Every week, he writes Charlotte letters. She’s never replied. I’ve written to her, too. A couple times, and we know she gets them. We’ve been informed she picks them up from the hallway floor. But we don’t know if she reads them.

Wolf shakes his head, a weary sigh escaping him. We’d hoped the news of their father’s death might bring her back, even briefly. But then again, Savage was never really a father to her.

So, yeah. It tracks that she didn’t attend.

“You should get some sleep, Prez.”

Wolf nods absently, shuffling the papers like they might tell him something different if he stares long enough. He reads one, then rereads it. Again and again.

I’m about to stand and leave him to it when his phone pings. He frowns at the screen for half a second—then sits up straighter. Entire body locking like he’s been shot in the spine.

“What’s wrong?” I ask, already on alert.

He doesn’t answer. Just dials, fingers shaking.

The moment the call connects, his voice barks out, sharp and rough, “Ryder. When?”

The silence on the other end lasts all of two seconds before Ryder’s voice crackles through the line. “Two days ago. Glory’s parole went through. My contact didn’t get notified in time. They tried—she slipped through.”

My lungs empty out in a sharp exhale. Panic gripping my chest.

Glory can’t be out, can she? We had buried her in court. Five years, minimum. Slammed her with every charge we could dig up—fraud, theft, accomplice to assault. We had evidence. We created witnesses. How the fuck was she out in two?

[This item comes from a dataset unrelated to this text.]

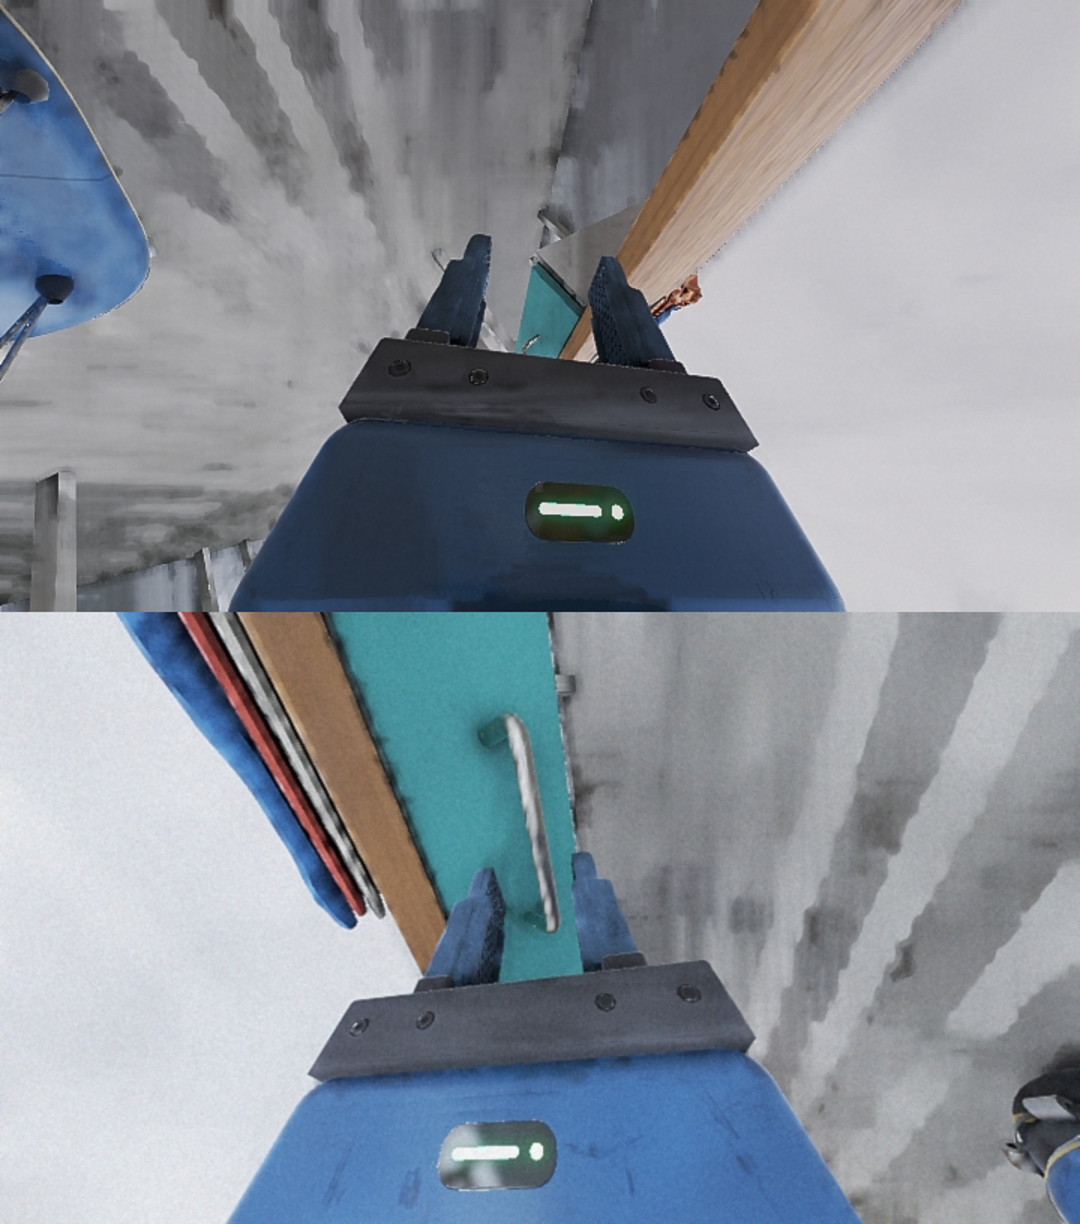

“Where is she now?” Wolf demands, eyes flashing murder.

A long, heavy sigh seeps through the phone. “Take a seat, Prez. She’s… in Craven Ridge. I’m working on pinning down the exact location. Gimme an hour.”

Oh god. She’s in Craven Ridge? She’s in Charlotte’s town.

My stomach drops straight to my fucking boots.

No.

No, no, no, no, no.

I shoot out of my chair like a shot. “Fuck!” My heart is pounding so hard it hurts. I don’t wait. Don’t speak. I don’t even breathe.

Before I know it, I’m running out of the clubhouse.